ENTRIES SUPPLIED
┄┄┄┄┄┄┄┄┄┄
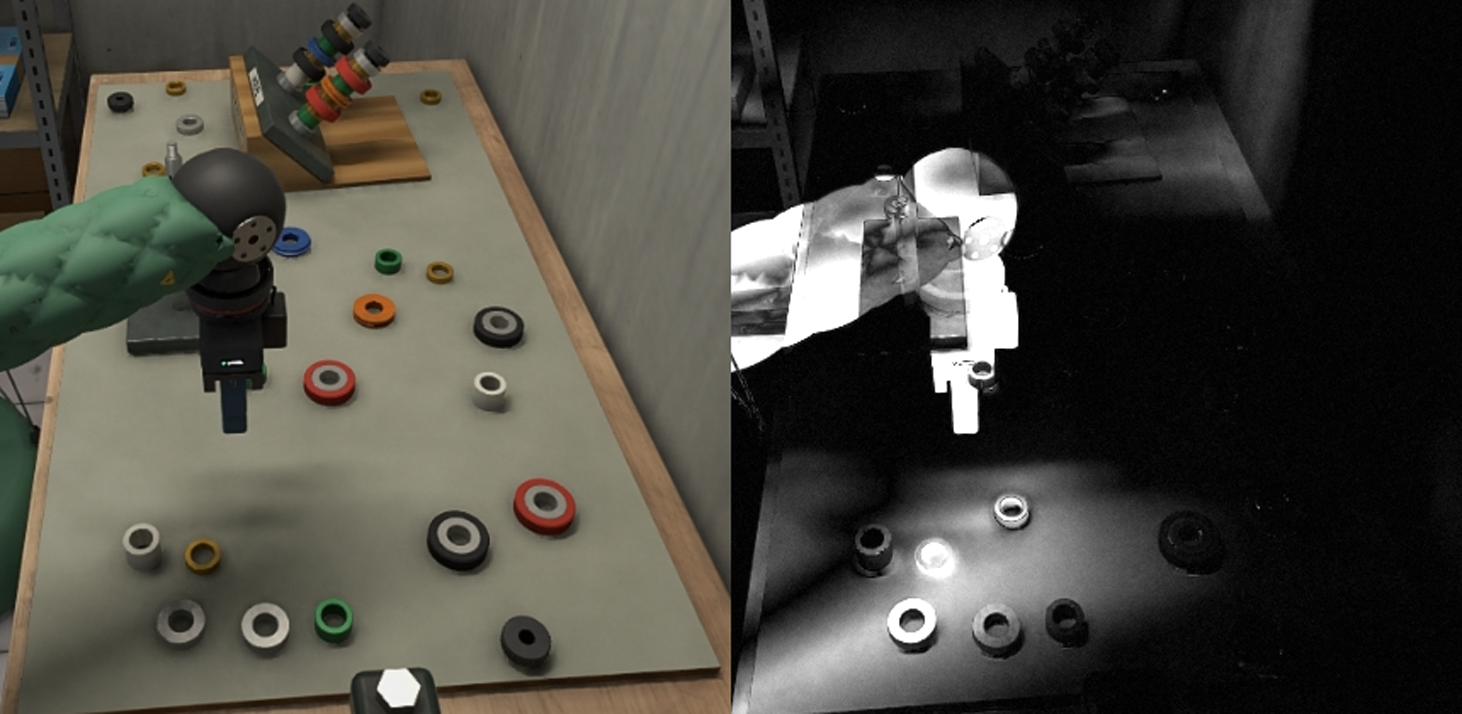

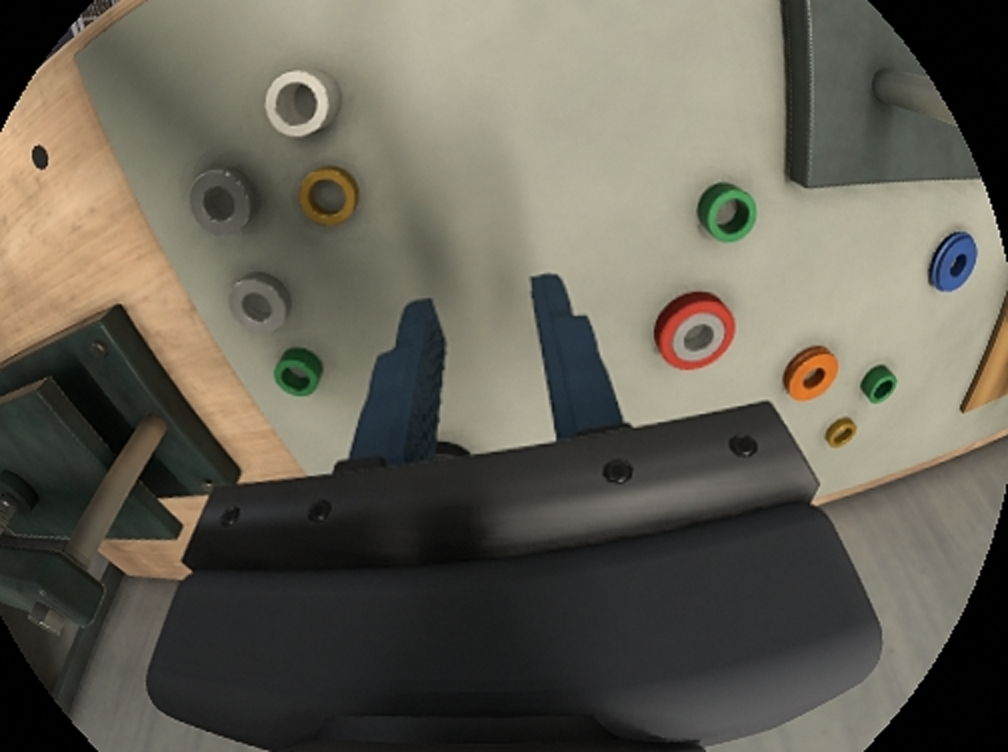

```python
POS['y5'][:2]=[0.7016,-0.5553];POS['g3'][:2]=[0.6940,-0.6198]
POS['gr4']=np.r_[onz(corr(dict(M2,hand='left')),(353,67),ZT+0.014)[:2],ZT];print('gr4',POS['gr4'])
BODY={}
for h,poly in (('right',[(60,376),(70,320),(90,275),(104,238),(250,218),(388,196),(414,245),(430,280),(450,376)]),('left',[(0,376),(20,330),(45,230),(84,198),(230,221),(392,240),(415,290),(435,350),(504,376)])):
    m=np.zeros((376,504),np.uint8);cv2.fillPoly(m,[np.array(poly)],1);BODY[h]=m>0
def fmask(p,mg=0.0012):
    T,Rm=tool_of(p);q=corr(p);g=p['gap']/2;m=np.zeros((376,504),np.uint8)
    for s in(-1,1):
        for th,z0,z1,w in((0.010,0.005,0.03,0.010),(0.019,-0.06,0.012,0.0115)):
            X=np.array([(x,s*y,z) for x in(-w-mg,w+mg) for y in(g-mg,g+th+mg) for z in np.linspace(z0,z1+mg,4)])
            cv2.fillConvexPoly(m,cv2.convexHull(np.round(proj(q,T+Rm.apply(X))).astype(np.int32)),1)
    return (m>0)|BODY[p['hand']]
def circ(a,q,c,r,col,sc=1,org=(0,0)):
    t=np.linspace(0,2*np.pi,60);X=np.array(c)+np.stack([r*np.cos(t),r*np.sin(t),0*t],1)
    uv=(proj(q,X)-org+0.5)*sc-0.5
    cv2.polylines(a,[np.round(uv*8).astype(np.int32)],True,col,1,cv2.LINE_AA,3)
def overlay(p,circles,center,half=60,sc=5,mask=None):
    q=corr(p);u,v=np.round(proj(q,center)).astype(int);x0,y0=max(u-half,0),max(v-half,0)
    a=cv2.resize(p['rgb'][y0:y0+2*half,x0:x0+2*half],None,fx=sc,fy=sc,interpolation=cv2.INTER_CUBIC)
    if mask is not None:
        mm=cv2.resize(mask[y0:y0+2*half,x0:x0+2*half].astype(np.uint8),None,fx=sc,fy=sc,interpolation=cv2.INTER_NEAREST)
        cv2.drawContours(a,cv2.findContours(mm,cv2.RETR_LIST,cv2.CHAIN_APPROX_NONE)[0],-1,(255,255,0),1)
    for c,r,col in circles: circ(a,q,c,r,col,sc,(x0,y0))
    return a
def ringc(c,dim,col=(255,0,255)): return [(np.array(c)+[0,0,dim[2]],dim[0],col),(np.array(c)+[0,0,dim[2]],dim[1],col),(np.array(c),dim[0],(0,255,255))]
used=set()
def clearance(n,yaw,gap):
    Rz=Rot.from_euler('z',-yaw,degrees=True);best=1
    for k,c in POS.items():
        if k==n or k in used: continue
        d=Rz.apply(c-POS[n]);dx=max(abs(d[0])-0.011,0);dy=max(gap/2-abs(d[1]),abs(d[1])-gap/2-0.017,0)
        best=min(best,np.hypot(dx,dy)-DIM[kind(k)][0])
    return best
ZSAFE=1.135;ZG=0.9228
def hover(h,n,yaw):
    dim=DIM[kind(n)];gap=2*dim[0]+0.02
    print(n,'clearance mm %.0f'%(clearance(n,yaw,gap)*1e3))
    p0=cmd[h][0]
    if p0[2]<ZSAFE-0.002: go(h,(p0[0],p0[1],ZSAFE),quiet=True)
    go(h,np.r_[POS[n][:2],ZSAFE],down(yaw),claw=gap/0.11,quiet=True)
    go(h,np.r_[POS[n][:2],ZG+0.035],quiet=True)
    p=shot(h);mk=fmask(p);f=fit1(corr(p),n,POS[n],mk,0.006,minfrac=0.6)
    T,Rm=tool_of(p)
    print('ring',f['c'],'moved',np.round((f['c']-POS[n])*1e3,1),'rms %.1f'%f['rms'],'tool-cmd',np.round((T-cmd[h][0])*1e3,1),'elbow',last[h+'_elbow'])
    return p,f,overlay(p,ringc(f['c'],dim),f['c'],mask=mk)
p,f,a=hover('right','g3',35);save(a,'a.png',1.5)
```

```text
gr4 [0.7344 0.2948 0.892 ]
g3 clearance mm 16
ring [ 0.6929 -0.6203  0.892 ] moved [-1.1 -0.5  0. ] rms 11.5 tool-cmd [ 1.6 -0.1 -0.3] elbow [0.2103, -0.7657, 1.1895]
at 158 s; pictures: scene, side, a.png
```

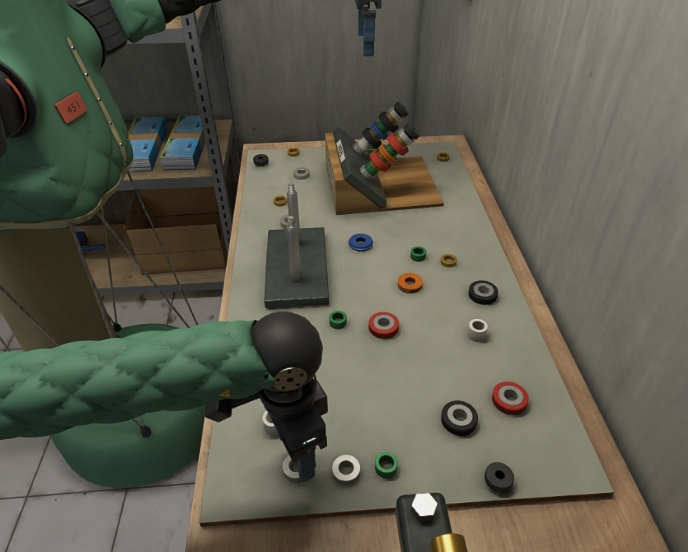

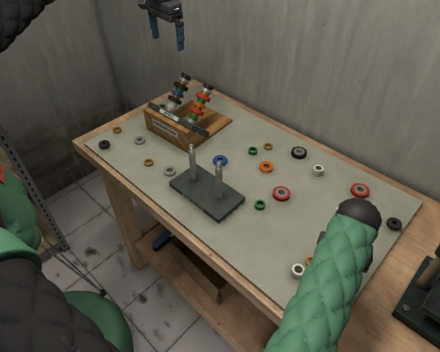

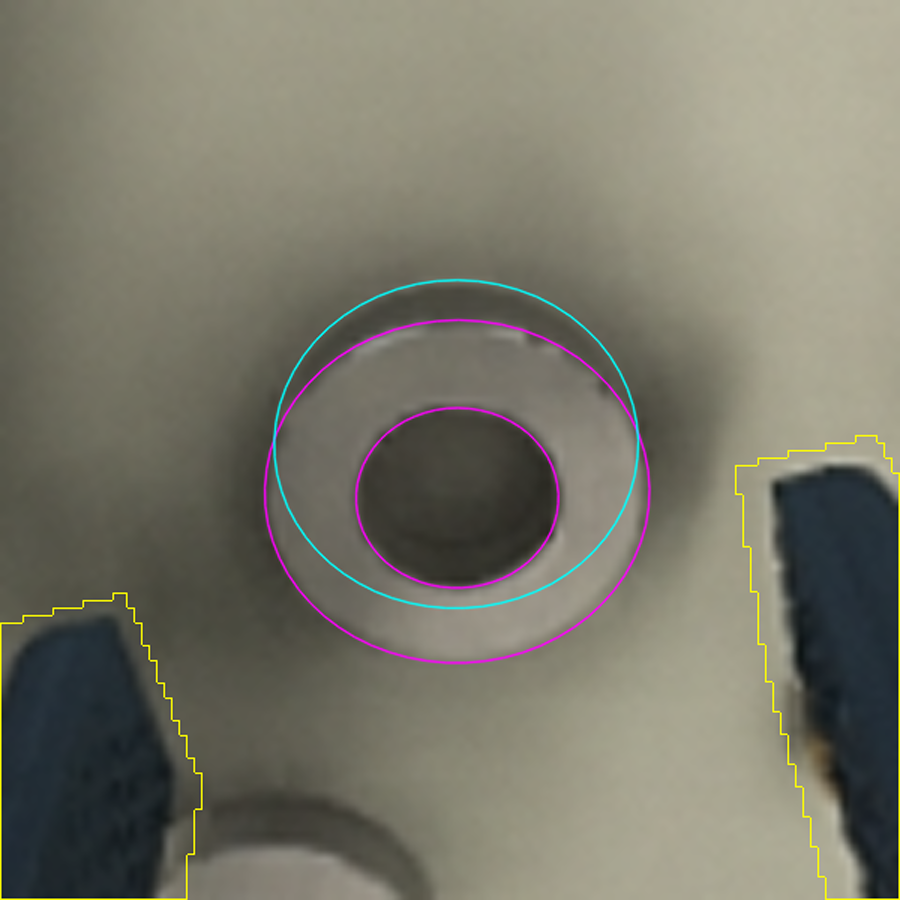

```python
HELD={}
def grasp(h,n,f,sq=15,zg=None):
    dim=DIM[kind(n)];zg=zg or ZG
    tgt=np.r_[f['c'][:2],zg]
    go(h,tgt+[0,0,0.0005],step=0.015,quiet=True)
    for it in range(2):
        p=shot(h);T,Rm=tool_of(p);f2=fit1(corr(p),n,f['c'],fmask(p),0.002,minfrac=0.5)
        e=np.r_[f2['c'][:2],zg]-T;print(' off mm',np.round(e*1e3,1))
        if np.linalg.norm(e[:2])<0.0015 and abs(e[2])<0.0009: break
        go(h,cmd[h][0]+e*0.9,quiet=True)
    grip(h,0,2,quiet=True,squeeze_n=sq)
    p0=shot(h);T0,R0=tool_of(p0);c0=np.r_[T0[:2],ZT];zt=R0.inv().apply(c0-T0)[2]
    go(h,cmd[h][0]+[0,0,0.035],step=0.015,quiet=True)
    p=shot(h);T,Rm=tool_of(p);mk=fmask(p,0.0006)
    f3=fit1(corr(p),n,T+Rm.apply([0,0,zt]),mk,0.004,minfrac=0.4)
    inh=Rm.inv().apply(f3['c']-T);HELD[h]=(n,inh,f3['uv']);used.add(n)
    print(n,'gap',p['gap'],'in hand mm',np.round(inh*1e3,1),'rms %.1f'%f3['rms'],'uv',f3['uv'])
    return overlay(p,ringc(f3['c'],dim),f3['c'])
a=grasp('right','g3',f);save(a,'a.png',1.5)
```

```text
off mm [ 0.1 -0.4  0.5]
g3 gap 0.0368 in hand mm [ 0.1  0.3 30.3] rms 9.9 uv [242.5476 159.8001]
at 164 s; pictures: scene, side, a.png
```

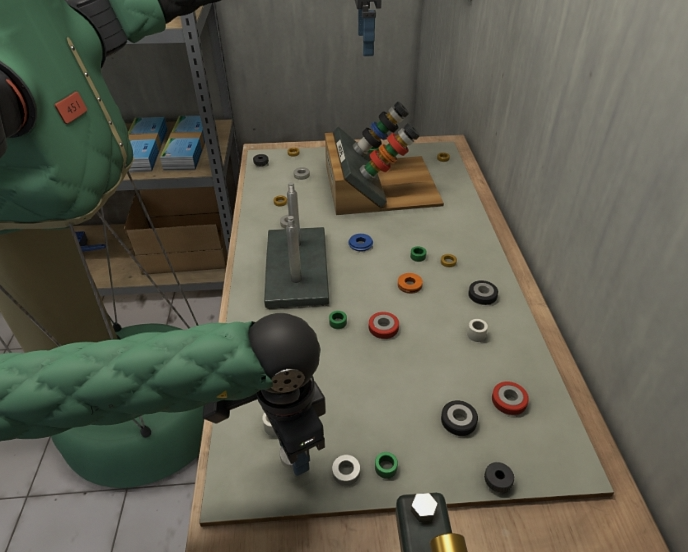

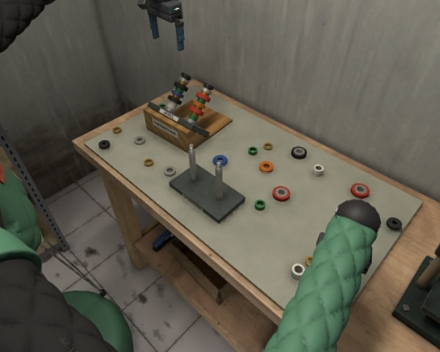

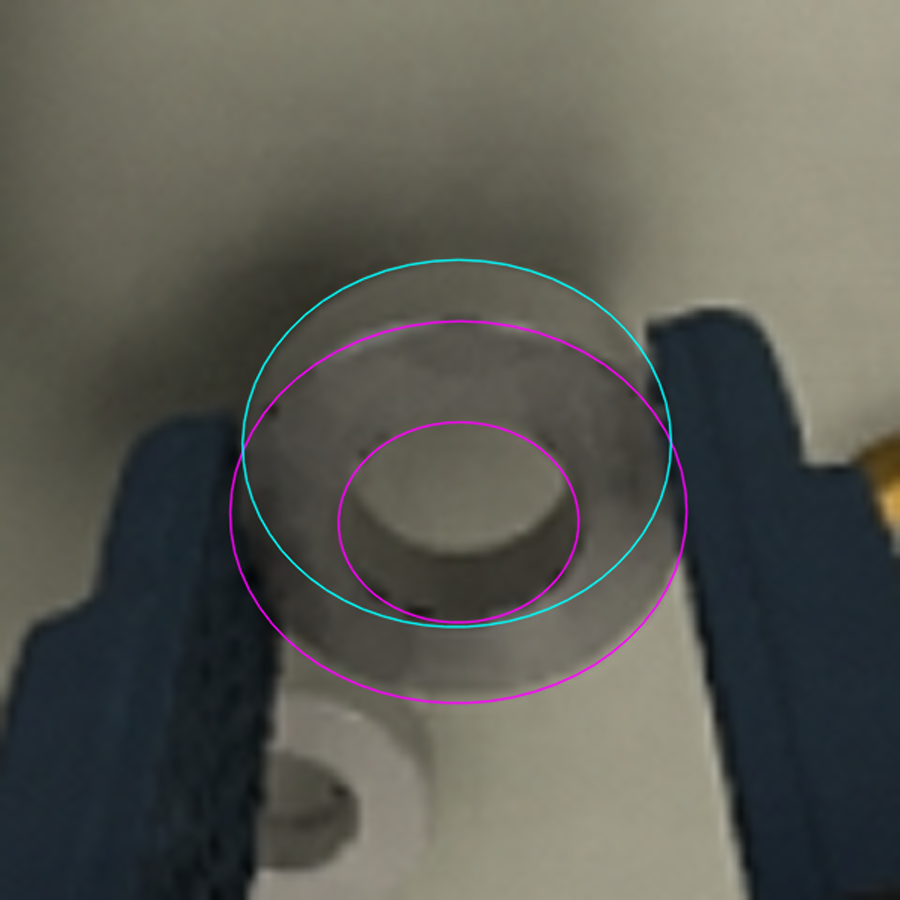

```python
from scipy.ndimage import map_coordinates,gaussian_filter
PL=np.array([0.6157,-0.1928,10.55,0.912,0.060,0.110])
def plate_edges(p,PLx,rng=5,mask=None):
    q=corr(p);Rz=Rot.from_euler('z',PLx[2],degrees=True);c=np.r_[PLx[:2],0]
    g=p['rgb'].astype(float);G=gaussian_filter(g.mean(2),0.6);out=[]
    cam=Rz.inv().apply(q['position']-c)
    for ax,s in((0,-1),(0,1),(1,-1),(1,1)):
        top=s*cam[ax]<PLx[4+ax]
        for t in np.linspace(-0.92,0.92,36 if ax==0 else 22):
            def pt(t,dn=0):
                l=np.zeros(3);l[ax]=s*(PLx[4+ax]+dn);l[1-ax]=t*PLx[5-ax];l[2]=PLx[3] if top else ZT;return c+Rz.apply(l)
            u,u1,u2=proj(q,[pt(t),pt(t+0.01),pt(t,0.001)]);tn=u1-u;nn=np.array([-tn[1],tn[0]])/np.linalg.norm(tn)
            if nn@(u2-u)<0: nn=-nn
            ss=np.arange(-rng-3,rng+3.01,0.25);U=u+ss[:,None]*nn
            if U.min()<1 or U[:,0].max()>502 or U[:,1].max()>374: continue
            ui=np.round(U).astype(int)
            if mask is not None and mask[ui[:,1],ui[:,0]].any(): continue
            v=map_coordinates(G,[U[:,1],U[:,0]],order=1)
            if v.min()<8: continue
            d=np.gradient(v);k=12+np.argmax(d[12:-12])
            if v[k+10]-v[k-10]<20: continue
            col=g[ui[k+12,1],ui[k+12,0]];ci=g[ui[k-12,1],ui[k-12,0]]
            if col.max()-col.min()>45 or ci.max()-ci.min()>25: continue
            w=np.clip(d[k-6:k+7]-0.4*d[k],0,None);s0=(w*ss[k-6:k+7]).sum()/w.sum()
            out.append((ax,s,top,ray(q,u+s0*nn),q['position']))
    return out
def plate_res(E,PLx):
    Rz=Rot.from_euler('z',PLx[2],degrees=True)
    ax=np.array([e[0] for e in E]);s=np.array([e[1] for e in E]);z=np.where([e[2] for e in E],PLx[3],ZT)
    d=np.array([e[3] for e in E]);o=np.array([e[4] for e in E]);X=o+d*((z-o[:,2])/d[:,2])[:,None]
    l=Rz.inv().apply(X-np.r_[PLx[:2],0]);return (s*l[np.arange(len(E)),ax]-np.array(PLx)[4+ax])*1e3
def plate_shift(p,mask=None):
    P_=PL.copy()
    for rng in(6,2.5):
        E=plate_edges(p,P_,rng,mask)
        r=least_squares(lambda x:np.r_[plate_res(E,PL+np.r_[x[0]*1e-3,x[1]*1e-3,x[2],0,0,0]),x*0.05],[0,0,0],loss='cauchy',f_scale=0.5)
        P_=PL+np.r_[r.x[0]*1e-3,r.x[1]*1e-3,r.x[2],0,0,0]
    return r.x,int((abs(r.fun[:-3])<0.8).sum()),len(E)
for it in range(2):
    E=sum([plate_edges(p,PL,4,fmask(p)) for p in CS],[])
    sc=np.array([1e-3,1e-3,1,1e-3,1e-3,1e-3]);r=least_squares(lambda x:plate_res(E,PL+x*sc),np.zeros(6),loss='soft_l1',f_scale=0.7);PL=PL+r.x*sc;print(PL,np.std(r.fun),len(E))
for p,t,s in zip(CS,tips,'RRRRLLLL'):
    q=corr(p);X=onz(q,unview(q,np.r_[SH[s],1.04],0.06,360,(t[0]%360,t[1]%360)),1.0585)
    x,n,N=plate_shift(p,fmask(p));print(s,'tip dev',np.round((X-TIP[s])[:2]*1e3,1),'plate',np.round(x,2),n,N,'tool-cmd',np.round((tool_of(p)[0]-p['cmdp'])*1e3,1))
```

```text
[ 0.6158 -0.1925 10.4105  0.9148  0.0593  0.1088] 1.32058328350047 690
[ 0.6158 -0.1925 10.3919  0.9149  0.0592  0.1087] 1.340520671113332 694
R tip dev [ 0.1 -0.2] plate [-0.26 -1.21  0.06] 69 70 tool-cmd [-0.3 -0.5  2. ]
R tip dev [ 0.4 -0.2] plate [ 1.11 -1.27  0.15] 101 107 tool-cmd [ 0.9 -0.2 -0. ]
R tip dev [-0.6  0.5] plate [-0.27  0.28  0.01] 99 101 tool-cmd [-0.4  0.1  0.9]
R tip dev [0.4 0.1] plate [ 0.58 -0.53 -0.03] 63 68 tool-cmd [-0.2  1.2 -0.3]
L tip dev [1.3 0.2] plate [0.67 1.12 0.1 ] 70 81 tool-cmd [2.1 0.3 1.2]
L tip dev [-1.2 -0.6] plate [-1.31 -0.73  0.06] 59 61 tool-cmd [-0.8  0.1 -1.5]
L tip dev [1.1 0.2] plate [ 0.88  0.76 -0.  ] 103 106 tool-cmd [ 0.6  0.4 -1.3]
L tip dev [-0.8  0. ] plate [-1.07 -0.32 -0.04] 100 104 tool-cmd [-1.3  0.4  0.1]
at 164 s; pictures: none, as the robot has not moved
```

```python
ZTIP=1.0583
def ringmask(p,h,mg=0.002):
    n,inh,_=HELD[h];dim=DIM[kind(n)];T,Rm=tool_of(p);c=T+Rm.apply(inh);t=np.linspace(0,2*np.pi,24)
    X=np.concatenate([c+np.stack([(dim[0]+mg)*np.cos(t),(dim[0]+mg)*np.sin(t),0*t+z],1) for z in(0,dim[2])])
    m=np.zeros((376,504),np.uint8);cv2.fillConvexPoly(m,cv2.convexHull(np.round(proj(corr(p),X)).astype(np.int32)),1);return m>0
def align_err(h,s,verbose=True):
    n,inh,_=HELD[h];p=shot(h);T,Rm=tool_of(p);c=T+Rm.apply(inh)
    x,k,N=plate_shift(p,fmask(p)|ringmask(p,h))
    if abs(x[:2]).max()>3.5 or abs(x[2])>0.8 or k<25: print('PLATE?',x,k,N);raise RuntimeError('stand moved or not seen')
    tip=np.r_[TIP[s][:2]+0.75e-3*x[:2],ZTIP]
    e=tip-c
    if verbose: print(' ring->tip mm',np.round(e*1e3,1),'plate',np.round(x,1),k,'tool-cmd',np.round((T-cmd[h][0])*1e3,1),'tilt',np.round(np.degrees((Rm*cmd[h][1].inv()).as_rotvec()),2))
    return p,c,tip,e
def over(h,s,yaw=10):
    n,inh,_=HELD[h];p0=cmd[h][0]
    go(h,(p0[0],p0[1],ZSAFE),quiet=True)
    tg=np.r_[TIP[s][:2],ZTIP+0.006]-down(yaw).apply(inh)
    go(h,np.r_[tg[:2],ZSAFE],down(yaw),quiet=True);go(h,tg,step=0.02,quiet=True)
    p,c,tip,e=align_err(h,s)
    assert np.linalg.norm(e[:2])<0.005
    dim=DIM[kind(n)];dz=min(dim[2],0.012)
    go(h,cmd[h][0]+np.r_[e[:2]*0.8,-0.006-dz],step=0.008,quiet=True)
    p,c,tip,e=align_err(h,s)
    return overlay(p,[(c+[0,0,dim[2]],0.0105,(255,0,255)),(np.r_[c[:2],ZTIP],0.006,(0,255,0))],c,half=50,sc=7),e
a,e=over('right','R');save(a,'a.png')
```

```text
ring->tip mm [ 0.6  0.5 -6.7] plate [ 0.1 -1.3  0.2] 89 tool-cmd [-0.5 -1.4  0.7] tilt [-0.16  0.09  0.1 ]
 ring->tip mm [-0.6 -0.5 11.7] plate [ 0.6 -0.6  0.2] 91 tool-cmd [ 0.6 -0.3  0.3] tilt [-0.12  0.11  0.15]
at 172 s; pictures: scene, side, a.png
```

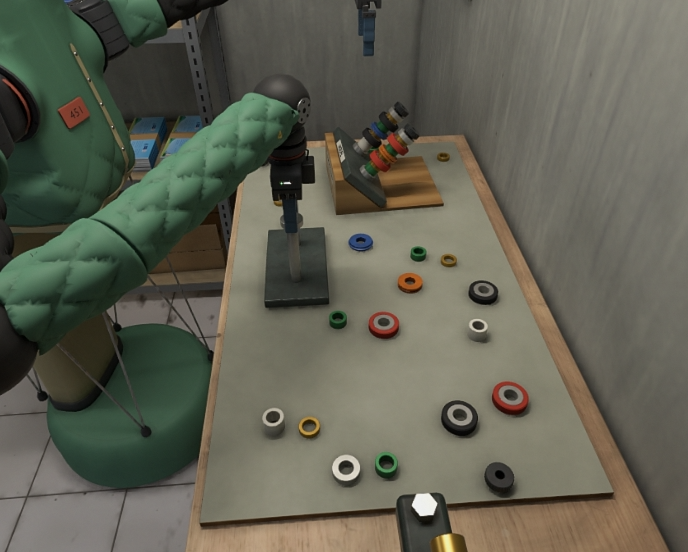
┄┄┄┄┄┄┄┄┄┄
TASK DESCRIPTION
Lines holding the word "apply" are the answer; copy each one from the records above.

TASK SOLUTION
            cv2.fillConvexPoly(m,cv2.convexHull(np.round(proj(q,T+Rm.apply(X))).astype(np.int32)),1)
        d=Rz.apply(c-POS[n]);dx=max(abs(d[0])-0.011,0);dy=max(gap/2-abs(d[1]),abs(d[1])-gap/2-0.017,0)
    p0=shot(h);T0,R0=tool_of(p0);c0=np.r_[T0[:2],ZT];zt=R0.inv().apply(c0-T0)[2]
    f3=fit1(corr(p),n,T+Rm.apply([0,0,zt]),mk,0.004,minfrac=0.4)
    inh=Rm.inv().apply(f3['c']-T);HELD[h]=(n,inh,f3['uv']);used.add(n)
    cam=Rz.inv().apply(q['position']-c)
                l=np.zeros(3);l[ax]=s*(PLx[4+ax]+dn);l[1-ax]=t*PLx[5-ax];l[2]=PLx[3] if top else ZT;return c+Rz.apply(l)
    l=Rz.inv().apply(X-np.r_[PLx[:2],0]);return (s*l[np.arange(len(E)),ax]-np.array(PLx)[4+ax])*1e3
    n,inh,_=HELD[h];dim=DIM[kind(n)];T,Rm=tool_of(p);c=T+Rm.apply(inh);t=np.linspace(0,2*np.pi,24)
    n,inh,_=HELD[h];p=shot(h);T,Rm=tool_of(p);c=T+Rm.apply(inh)
    tg=np.r_[TIP[s][:2],ZTIP+0.006]-down(yaw).apply(inh)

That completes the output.